Worsening ambulation in elderly patients with cervical odontoid fractures: A nationwide multicenter study in Japan

J Orthop Sci. 2023 Jun 1:S0949-2658(23)00134-3. doi: 10.1016/j.jos.2023.05.006. Online ahead of print.

Abstract

Background: Despite the increasing prevalence of cervical odontoid fractures in older adults, the treatment strategy is controversial. The objectives of the current study are to investigate the prognosis and complications of cervical odontoid fractures in elderly patients and to identify factors associated with worsening of ambulation after 6 months.
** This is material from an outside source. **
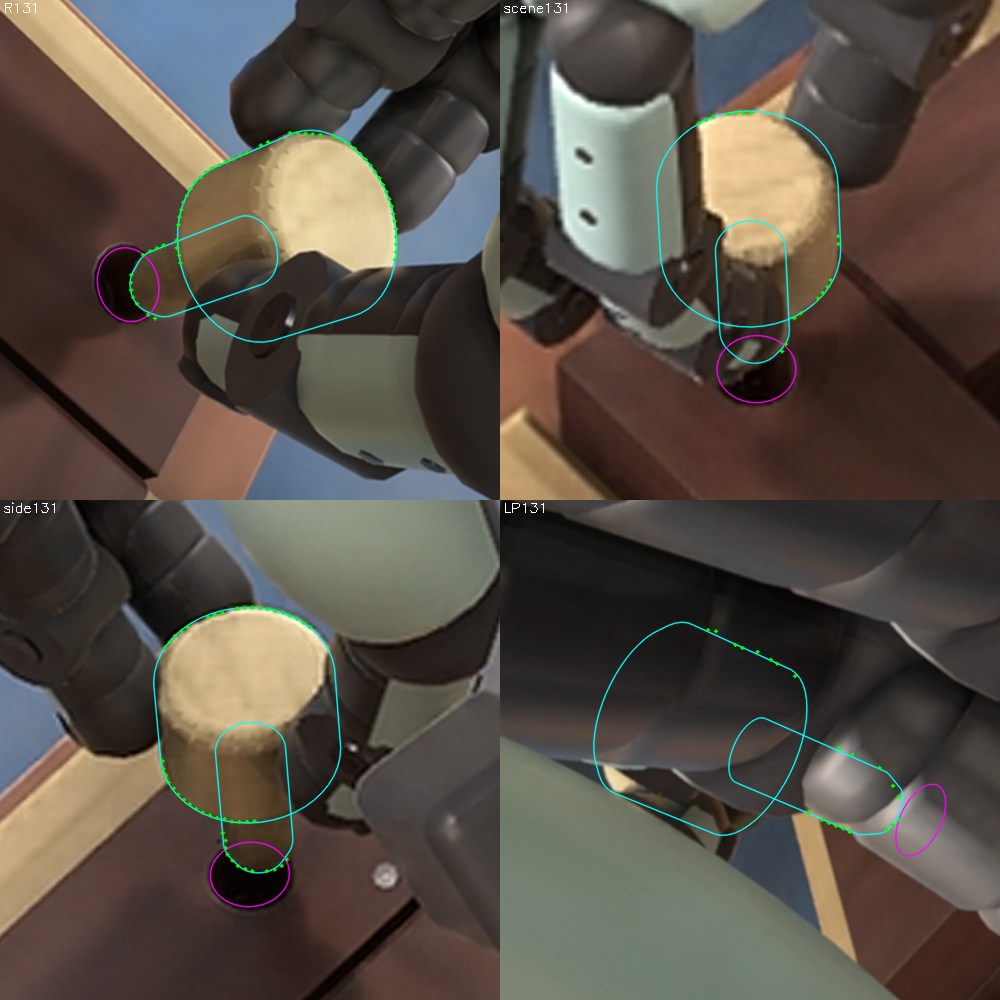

Methods: This multicenter, retrospective study included 167 patients aged 65 years or older with odontoid fractures. Patient demographic and treatment data were investigated and compared according to the treatment strategy. To determine associations with worsening ambulation after 6 months, we focused on the treatment strategies (nonsurgical treatment [collar immobilization or halo vest], conversion to surgery, or initial surgery) and patients' background.

Results: Patients who received nonsurgical treatment were significantly older, and patients who underwent surgery had more Anderson-D'Alonzo type 2 fractures. Of the patients initially treated nonsurgically, 26% later underwent surgery. Numbers of complications, including death, and degrees of ambulation after 6 months did not differ significantly among treatment strategies. Patients who had worsened ambulation after 6 months were significantly more likely to be older than 80 years, to have needed assistance with walking before injury, and to have cerebrovascular disease. Multivariable analysis showed that a score of ≥2 on the 5-item modified frailty index (mFI-5) was significantly associated with worsening ambulation.

Conclusions: Preinjury mFI-5 scores of ≥2 were significantly associated with worsening ambulation 6 months after treatment of cervical odontoid fractures in older adults.

Keywords: Cervical odontoid fracture; Collar; Elderly; Frailty index; Halo vest.